Parties Reach Settlement Over Funding of St. Joseph Health Services Pension Plan

The lawsuit alleged that after the plan no longer qualified as a ‘church plan,’ it failed to be funded according to ERISA standards.

A settlement has been reached in litigation claiming that the St. Joseph Health Services of Rhode Island Retirement Plan had not been adequately funded.

Plaintiff Stephen Del Soto, in his capacity as receiver for and administrator of the plan, appointed by the Rhode Island Superior Court, filed the lawsuit on behalf of the plan and its participants. He alleged that, at some point, the retirement plan failed to be a “church plan” as defined by the Employee Retirement Income Security Act (ERISA), and entities administering or associated with the plan hid this to keep from adhering to ERISA funding rules.

Under the terms of the settlement agreement, $30 million will be paid to the plan by the hospital’s parent company, Prospect Chartercare, and other defendants. The lawsuit says “the settling parties recognize that the claims released herein are disputed and uncertain,” and it notes that it was reached amid a “desire to settle such claims so as to avoid the cost, risk and uncertainty of litigation, and acknowledge that no party is admitting any fault or liability in entering into this settlement agreement.”

Prospect Chartercare is a limited liability company (LLC), which directly and through its 100%-owned subsidiaries owns and operates health care facilities in Rhode Island, including but not limited to two hospitals, Roger Williams Hospital and Our Lady of Fatima Hospital, having acquired them with an asset sale that closed on June 20, 2014.

Also named are Prospect Medical Holdings Inc., a corporation organized and existing under the laws of the state of Delaware; St. Joseph Health Services of Rhode Island (SJHSRI), which prior to the 2014 asset sale owned Fatima Hospital; and Roger Williams Hospital (RWH), the survivor of a merger in 2010 with Roger Williams Medical Center, sometimes doing business under that name. There are a number of other named defendants in the suit.

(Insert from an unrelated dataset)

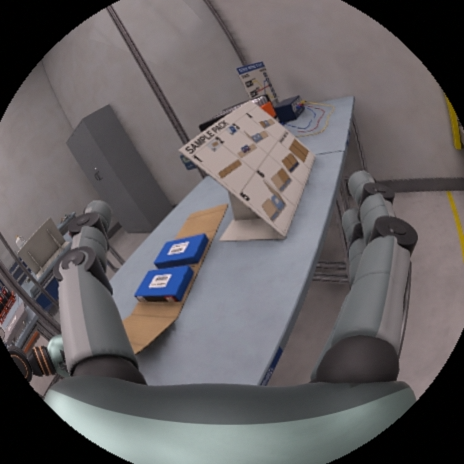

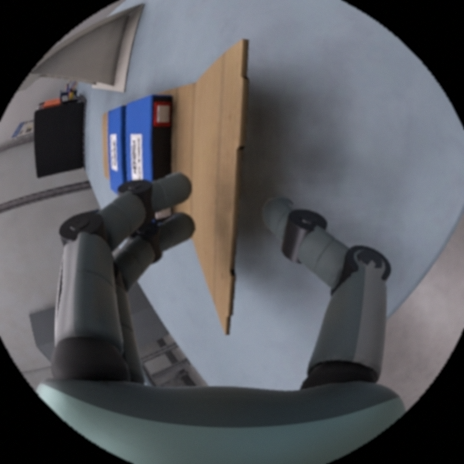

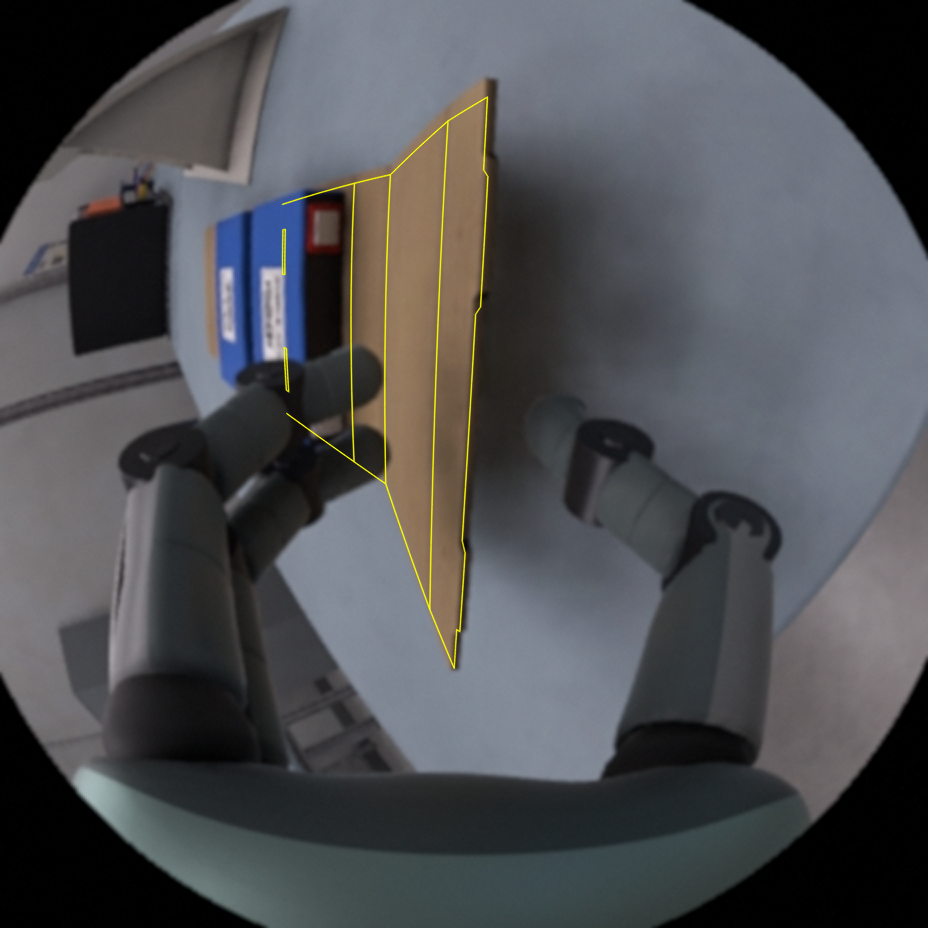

According to the lawsuit, since the 2014 asset sale, SJHSRI no longer operates a hospital or otherwise provides health care. Instead, SJHSRI’s business consists of defending lawsuits and workers’ compensation claims, collecting certain debts and receivables, paying or settling certain liabilities which were excluded from the 2014 asset sale, and, until the receiver was appointed, administering the plan. The same is true of the business of RWH.

The case concerns an insolvent defined benefit (DB) retirement plan, the St. Joseph Health Services of Rhode Island Retirement Plan, with more than 2,700 participants. The participants learned in August 2017 that the plan had not been adequately funded. The disclosure occurred when the plan was placed into receivership by SJHSRI, with the request that the Rhode Island Superior Court approve a virtually immediate 40% across-the-board reduction in benefits.

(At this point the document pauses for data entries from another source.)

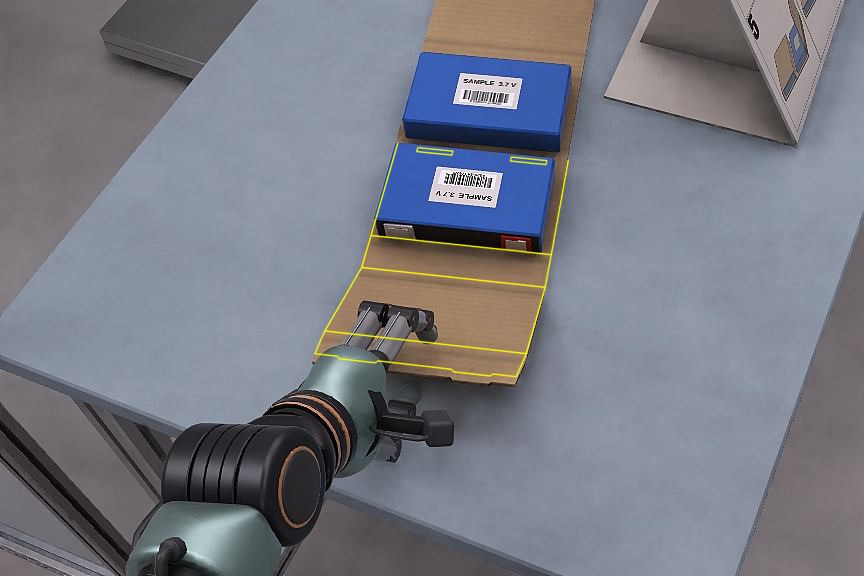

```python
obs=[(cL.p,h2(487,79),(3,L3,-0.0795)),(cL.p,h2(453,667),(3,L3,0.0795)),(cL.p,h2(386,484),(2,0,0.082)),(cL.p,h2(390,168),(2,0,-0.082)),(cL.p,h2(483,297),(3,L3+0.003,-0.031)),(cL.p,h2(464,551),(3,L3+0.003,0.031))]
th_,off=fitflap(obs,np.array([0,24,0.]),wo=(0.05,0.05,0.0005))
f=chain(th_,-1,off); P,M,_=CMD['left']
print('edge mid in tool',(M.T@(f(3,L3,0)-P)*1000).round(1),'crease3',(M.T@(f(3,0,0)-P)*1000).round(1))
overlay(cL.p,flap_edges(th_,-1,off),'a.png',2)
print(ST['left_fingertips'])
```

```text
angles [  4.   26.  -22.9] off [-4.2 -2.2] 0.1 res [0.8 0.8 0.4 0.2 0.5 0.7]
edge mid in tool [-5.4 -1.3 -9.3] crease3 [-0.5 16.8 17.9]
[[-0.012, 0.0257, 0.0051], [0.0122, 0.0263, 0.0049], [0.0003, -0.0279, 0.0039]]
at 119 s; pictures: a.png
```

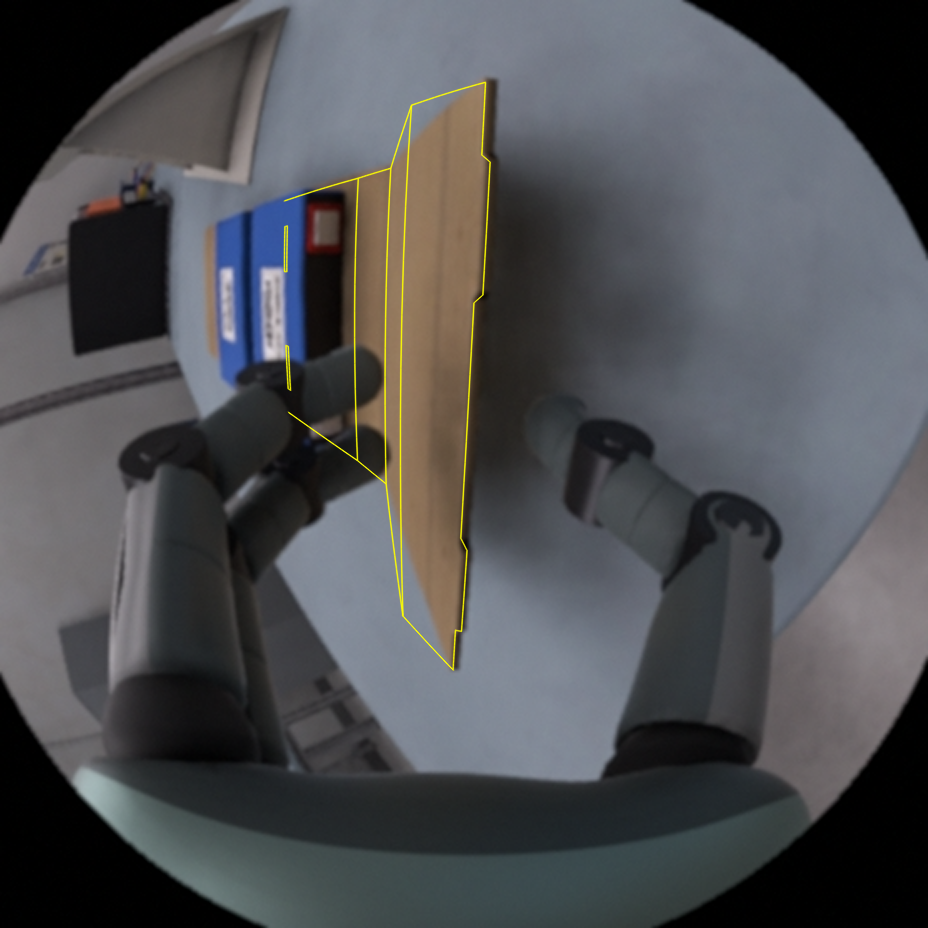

The lawsuit inspired legislation in Rhode Island. In June 2018, Governor Gina M. Raimondo signed legislation aimed at helping members of the St. Joseph’s Health Services pension plan reach settlements in their multiple class action lawsuits. The legislation helps protect defendants who settle lawsuits from claims from co-defendants.

In addition, Rhode Island General Treasurer Seth Magaziner joined retired members of the St. Joseph Health Services of Rhode Island pension plan to propose new transparency requirements for pension plans managed by religious organizations.

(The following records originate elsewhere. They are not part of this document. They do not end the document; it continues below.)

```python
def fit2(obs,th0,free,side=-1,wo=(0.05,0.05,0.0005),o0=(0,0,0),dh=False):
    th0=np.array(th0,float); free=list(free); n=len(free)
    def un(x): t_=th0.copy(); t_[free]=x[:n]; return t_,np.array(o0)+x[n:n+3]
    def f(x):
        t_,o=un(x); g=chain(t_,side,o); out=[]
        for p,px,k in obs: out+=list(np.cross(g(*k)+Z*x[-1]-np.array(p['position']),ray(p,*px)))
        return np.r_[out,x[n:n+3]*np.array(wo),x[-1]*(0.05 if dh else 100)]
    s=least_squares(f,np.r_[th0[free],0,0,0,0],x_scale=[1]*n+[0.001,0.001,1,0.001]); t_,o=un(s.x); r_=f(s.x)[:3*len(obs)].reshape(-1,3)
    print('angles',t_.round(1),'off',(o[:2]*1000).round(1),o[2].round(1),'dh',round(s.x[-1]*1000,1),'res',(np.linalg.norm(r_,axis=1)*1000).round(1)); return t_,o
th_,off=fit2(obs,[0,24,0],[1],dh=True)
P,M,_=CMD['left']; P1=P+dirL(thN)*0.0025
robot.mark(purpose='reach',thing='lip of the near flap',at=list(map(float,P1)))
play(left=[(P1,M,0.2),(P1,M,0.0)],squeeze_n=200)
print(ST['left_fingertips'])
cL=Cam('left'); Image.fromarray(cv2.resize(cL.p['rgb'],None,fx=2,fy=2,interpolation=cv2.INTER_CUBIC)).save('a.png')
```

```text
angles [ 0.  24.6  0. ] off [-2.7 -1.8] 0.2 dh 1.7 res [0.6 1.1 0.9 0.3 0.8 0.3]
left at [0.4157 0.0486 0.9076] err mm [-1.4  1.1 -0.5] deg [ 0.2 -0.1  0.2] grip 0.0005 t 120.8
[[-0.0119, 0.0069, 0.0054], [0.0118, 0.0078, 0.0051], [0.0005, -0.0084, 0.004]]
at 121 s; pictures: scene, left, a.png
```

In a statement about the settlement agreement, Magaziner said, “I’m pleased to hear the positive news that Chartercare and other defendants have agreed to help make St. Joseph’s Hospital and Fatima Hospital retirees whole again after mismanagement allowed their retirement system to become underfunded. While we are still reviewing the specifics of this settlement agreement, this is positive news for these workers. All Rhode Islanders deserve retirement security, particularly health care retirees who have spent their careers caring for others.”